The girl set her laptop hand on the ground and pressed.

  "Why doesn't it go this time? It went last time. It hasn't worked since."

  Alex put her hand on the ground and concentrated.

  Her deepest wish was to see this poor girl happy. It was just to make sure Stock could never hurt her again.

  The Eternium turned blue then splashed into the air.

  "I don't know how to make it blue."

  According to what she'd read, it was possible to change the metal's colors, just as it was possible to create a Paragon for someone else. But those abilities were beyond her for now.

  "But I can try to teach you how to control it."

  The girl smiled.

  "Okay!"

  She had an awkward, quivery smile. Her lips kind of jerked up and down, and she was afraid of showing her teeth. When Alex looked closer, she saw that many were cracked and missing.

  A cold coil of hate wound around her stomach, and she shuddered with a sudden rush of loathing.

  Alex did her best to hide it, but the girl's eyes widened, and she took a sudden step back.

  "Are you okay?"

  Alex held back a sigh.

  The girl would be able to notice small things like that. Jared told her that Stock was notoriously fickle. He was infamous for his constant fits. He'd smash machines and experiments, sending stray metal flying all over the place. He'd start chasing people around in his Paragon, cackling as they ran. He'd sent several employees to the hospital. It was easy to guess why the girl was good at picking up stray emotions, why she was always ready to run.

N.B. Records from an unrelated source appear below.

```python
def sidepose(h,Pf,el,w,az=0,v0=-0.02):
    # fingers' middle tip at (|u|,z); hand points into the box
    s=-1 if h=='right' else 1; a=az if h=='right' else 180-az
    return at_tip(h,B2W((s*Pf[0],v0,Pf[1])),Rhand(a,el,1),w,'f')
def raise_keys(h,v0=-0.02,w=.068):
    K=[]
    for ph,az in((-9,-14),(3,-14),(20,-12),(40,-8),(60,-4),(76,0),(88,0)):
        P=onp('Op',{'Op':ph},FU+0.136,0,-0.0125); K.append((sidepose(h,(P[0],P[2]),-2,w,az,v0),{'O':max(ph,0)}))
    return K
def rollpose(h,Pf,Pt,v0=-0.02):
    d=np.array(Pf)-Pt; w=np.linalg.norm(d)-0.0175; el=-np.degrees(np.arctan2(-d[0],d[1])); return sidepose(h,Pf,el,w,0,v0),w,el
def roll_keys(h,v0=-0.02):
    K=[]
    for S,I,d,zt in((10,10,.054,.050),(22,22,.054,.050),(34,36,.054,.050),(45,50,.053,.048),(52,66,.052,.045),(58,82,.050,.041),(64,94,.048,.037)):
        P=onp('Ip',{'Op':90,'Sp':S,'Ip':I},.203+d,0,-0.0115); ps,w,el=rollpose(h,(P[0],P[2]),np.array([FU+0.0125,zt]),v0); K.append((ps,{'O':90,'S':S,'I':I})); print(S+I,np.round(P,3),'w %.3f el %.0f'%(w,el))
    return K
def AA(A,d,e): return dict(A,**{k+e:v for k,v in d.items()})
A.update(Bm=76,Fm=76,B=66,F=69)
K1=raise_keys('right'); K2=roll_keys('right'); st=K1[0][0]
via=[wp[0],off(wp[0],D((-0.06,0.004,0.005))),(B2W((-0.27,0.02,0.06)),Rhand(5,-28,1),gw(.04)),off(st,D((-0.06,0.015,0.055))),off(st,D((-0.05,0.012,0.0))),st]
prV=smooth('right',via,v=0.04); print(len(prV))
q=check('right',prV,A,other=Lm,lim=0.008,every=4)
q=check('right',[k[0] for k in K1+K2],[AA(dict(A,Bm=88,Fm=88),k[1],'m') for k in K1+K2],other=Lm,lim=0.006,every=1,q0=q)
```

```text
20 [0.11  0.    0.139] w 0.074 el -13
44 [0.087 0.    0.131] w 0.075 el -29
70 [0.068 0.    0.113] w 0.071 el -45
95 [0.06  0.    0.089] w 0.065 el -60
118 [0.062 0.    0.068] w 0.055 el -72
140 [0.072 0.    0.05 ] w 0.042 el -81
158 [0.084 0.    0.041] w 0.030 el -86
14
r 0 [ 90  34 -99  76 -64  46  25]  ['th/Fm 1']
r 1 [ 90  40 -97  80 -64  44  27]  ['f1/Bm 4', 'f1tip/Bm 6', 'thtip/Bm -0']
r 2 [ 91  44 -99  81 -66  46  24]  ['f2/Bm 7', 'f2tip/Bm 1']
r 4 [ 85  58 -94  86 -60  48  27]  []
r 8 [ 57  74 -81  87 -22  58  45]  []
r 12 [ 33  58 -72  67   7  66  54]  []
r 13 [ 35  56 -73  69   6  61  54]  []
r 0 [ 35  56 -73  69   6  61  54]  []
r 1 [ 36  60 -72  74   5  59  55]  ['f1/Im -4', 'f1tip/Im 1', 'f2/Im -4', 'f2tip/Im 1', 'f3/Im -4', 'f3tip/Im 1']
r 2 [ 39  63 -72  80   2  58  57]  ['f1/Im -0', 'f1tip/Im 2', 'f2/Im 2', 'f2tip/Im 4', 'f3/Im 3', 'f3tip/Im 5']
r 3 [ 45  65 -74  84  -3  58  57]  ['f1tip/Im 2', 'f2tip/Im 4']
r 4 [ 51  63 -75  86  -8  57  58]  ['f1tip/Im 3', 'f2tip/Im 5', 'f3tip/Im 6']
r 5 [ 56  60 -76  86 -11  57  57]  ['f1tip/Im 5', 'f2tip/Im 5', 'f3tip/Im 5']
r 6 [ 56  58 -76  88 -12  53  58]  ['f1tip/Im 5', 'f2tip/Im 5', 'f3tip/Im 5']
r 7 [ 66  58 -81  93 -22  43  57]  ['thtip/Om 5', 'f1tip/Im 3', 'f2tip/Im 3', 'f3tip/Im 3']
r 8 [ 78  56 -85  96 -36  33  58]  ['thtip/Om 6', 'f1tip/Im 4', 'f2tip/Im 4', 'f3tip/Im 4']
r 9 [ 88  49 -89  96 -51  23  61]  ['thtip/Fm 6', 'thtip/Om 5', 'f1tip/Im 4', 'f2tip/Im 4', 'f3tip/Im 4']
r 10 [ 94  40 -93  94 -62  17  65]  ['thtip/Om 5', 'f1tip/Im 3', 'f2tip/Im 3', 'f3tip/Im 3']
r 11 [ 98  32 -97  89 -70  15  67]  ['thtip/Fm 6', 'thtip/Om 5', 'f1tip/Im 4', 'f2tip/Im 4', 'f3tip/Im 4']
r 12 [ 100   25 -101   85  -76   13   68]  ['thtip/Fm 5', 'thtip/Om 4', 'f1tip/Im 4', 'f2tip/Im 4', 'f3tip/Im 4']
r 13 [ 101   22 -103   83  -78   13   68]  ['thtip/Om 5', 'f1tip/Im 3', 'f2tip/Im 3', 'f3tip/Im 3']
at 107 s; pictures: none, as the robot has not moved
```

  Alex took a deep breath and pushed her anger aside.

  She forced herself to smile. This was the duty of an ace. She would do her best to repair what Stock had done.

  "Yeah. I'm fine. Let's go outside. Let me show you how things are now."

  The girl immediately pushed away.

  "No. I don't want to go outside."

  She turned, and for a moment, it was like she was going to run again.

  Then she stopped.

  "I don't want to meet people. You're nice, though. You look nice. And you act nice. Can you bring food again tomorrow? It's so good! And I'm almost done with the book."

  "Yeah. Do you want to read it together? Like we do outside?"

  The girl grinned.

  "Yes! Yes!"

  "Okay. Next time I come back, I'll bring a book, and we can read it together."

  She'd read her The Familiars. She'd use the handwritten copy her parents had given her and show her all the pictures.

  They smiled at each other again, and Alex handed her a shard of Eternium.

  "Here. What you need to do is close your eyes and concentrate. Touch the metal and think of only a single thought."

  The girl lifted the cup holder hand. The weight of the tools still forced her into an awkward hunch despite the strength in her arms. The Eternium flickered beneath her fingers. Pink and gray sparks danced back and forth.

  The girl whimpered and shook back and forth. Alex felt a sudden stab of sadness, like a nail in the back of her skull. She put a hand on the girl's shoulder.

  "No. No. Only happy thoughts. Happy thoughts."

  "Happy thoughts?"

  "Think about –"

  Alex caught herself. She was going to suggest thinking about when she escaped, but that must have been the scariest night of the girl's life.

  "The book."

  "Huh?"

  "Think about the book! Think about Paragons and Pilots. It was pretty cool to read the whole thing, right?"

  A smile flickered across her lips.

  "Yeah. Yeah."

  "There's more where it came from. A lot more. I can give you as many books as you want. Just remember. Only happy thoughts. Eternium only works with happy thoughts."

  It was a lie, but it was the lie the girl needed.

  Her parents had told her lies like that sometimes. Alex shook her head. She wished her parents were here. She wished she knew what the hell she should be doing.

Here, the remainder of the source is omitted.